Складки на спине любителя лотереи путают мои мысли.

— Я раз выиграл в лотерее телевизор, — шепчу я. — Купил два билета по доллару.

— Вы в рубашке родились, — шепчет она.

— Да, — шепчу я, — в рубашке.

Воображение важнее ума; если она и туповата — пусть: было бы воображение. А это можно проверить. Я как раз воображаю сейчас такое, для чего ума не надо, о чем как мужчине, так и женщине запрещено даже думать, когда они случайно или по необходимости и так далее… Но мои воздушные замки уже обросли пристройками, и не одно вожделение я испытываю… Что же еще? Просто любопытство, сочувствие, свободную игру эмоций — дает о себе знать та благодатная боль в груди.
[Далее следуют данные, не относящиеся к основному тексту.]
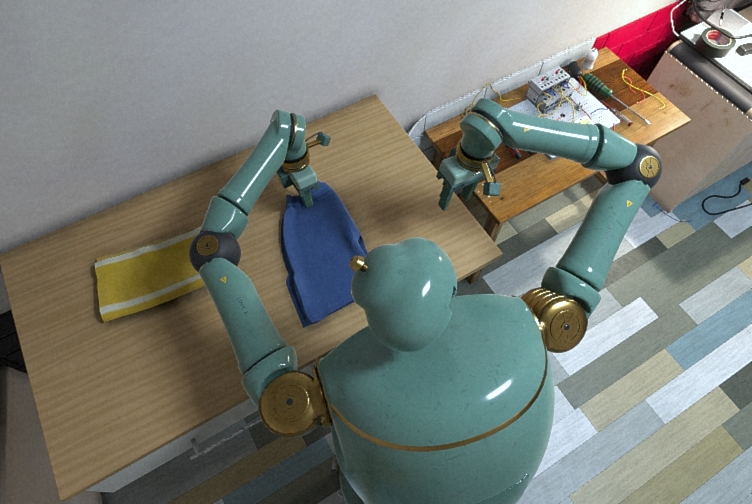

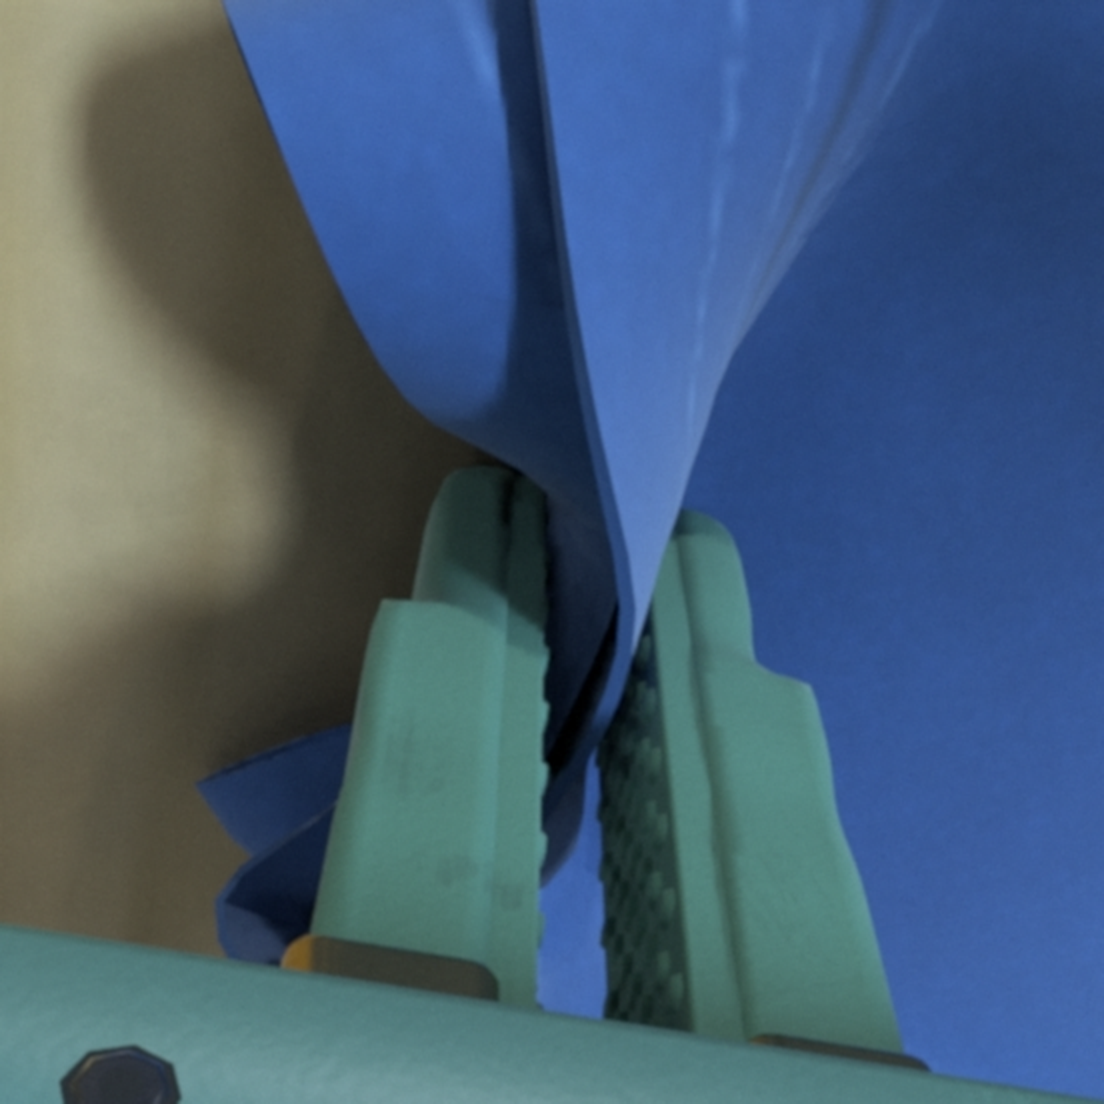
Бабуля наводит на меня окуляры. Ну как она разглядит через свой увеличительный аппарат, какое наваждение овладевает мною? Важно ли, спрашиваю я себя, что передо мною именно эта девушка? Окажись на ее месте вообще девушка, пусть на худой конец крепкая молодая женщина чуть постарше меня, но не слишком, — стал бы я в этом случае так же доискиваться ее сути, вслепую выводя поиск к такой же всепоглощающей определенности желания? Неуправляемость моей природы, безразличная даже к толпе, ужасает меня.

— Когда я работала в бюро путешествий, — говорит бабуля, — к нам как-то пришел мужчина и спросил билет в Катманду. Я до того раза и не слыхала про такое место. Он был орнитолог. Там водилась птичка, которую он ловил тридцать лет.

Старушка явно недовольна своим местом в очереди: примыкающие подобрались необщительные. Стоящий перед нею потрепанный господин похож на моего отца не только внешне — такой же негодный собеседник. Со всем, что она ему говорит, он соглашается. Он, как я понимаю, кивает головой только для того, чтобы не увязнуть в ее словоблудии. Двух других бабулиных примыкающих я просто не хочу забирать в голову, но ясно, что и они для нее не подарок. Похоже, она еще не отчаялась разговорить меня. Попытка заглянуть слева через плечо девушки и увидеть ее грудь обошлась мне в рассказ об орнитологе, который рвался в Непал.